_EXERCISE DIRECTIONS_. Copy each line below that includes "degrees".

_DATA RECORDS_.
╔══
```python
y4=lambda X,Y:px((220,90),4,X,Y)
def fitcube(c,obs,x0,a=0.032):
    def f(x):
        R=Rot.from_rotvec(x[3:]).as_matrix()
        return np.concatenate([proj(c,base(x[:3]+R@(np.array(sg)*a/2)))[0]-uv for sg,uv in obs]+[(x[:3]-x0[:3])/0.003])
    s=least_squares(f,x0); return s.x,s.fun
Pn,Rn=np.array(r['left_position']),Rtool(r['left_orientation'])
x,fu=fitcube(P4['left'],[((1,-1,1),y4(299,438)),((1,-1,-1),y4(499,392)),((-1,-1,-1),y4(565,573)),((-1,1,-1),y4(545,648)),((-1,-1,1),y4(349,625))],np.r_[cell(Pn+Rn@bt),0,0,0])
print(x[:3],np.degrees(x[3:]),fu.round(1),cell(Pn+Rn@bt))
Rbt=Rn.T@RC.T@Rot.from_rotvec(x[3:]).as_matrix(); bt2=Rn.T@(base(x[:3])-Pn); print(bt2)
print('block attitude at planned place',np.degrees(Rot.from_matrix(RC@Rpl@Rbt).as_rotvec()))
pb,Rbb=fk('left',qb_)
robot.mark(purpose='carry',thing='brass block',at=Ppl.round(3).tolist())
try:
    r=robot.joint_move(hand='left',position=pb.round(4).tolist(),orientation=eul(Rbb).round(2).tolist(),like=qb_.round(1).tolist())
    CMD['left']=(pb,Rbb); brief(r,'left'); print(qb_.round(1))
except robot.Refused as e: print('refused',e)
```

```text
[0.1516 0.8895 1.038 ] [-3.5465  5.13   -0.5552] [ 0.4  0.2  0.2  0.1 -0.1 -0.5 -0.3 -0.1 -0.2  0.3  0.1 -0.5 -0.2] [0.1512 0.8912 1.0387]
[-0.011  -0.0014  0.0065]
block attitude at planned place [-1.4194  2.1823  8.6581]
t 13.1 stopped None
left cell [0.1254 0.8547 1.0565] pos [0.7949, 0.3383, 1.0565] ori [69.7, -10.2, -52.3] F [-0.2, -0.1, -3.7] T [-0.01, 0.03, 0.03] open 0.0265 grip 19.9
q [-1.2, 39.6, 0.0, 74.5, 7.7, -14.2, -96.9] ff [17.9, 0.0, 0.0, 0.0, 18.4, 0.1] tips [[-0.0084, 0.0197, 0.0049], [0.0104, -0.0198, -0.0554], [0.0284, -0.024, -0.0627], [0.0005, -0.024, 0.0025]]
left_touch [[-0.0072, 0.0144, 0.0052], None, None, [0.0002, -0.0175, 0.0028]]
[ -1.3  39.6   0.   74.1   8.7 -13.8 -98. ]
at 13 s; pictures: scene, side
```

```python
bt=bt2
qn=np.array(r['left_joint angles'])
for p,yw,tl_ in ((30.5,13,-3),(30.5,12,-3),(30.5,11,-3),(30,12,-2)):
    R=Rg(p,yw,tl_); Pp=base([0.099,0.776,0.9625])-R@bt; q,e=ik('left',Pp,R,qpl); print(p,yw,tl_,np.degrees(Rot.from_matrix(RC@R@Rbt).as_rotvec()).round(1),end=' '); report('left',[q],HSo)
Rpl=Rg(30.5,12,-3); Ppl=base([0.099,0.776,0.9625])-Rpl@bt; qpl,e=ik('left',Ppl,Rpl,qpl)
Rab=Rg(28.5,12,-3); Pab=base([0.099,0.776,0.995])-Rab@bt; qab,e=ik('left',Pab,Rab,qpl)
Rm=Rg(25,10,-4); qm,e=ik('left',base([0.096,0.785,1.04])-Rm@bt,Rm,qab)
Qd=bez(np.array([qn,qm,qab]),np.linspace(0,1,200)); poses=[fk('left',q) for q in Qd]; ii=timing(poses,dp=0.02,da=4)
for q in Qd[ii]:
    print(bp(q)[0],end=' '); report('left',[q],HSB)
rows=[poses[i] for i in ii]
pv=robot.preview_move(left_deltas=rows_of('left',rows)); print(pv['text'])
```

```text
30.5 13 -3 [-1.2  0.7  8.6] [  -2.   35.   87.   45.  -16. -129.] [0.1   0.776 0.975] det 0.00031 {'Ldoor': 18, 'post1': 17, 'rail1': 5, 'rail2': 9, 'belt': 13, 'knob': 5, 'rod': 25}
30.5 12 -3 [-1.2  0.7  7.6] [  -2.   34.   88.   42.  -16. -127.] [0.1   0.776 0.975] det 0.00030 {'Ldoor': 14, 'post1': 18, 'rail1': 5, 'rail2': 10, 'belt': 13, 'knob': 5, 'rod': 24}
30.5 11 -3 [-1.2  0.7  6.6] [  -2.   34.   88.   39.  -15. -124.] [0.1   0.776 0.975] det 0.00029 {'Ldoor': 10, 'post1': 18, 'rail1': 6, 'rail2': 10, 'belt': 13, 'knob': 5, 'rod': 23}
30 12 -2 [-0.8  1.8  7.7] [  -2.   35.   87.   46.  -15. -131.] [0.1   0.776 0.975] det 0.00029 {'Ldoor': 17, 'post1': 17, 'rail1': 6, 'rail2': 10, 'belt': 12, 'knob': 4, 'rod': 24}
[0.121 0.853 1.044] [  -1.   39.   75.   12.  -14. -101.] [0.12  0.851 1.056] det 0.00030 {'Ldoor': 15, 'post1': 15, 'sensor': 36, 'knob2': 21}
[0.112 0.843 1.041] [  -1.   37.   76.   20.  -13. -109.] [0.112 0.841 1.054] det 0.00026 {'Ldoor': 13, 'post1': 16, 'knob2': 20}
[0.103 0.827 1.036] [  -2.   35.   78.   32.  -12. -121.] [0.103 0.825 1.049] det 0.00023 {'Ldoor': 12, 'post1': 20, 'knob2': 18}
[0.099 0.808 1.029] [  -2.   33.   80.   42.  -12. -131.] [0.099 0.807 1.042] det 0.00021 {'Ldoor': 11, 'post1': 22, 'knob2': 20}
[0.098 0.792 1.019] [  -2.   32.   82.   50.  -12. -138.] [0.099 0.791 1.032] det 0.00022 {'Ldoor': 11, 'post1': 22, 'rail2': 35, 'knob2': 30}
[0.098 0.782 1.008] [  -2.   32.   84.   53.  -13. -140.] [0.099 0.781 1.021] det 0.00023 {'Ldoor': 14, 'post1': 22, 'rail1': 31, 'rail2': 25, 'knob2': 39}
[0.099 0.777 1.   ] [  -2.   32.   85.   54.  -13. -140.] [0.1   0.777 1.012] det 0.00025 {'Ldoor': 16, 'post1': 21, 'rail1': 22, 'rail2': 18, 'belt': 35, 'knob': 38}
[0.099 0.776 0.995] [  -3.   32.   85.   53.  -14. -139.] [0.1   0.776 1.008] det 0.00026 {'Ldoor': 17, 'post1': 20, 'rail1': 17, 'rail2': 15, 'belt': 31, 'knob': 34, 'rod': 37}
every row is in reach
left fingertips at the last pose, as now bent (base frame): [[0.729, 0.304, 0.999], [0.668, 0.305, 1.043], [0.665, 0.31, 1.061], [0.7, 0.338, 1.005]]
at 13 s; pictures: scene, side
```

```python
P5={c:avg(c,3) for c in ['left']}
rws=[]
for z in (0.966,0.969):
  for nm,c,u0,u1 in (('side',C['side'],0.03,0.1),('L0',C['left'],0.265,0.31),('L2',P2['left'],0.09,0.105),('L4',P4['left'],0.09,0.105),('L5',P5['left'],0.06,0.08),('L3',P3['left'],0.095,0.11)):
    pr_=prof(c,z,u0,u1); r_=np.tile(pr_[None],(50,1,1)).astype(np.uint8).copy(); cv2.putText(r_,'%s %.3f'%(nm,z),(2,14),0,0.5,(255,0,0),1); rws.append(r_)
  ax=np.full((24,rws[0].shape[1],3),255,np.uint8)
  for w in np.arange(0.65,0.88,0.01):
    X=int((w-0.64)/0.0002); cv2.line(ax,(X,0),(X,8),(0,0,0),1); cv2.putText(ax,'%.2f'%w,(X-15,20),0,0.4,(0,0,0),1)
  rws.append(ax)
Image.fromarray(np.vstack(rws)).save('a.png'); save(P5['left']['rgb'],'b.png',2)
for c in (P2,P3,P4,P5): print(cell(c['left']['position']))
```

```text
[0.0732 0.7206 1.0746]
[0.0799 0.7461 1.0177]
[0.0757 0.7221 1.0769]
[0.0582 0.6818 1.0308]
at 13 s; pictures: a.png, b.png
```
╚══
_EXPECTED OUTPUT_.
print(x[:3],np.degrees(x[3:]),fu.round(1),cell(Pn+Rn@bt))
print('block attitude at planned place',np.degrees(Rot.from_matrix(RC@Rpl@Rbt).as_rotvec()))
    R=Rg(p,yw,tl_); Pp=base([0.099,0.776,0.9625])-R@bt; q,e=ik('left',Pp,R,qpl); print(p,yw,tl_,np.degrees(Rot.from_matrix(RC@R@Rbt).as_rotvec()).round(1),end=' '); report('left',[q],HSo)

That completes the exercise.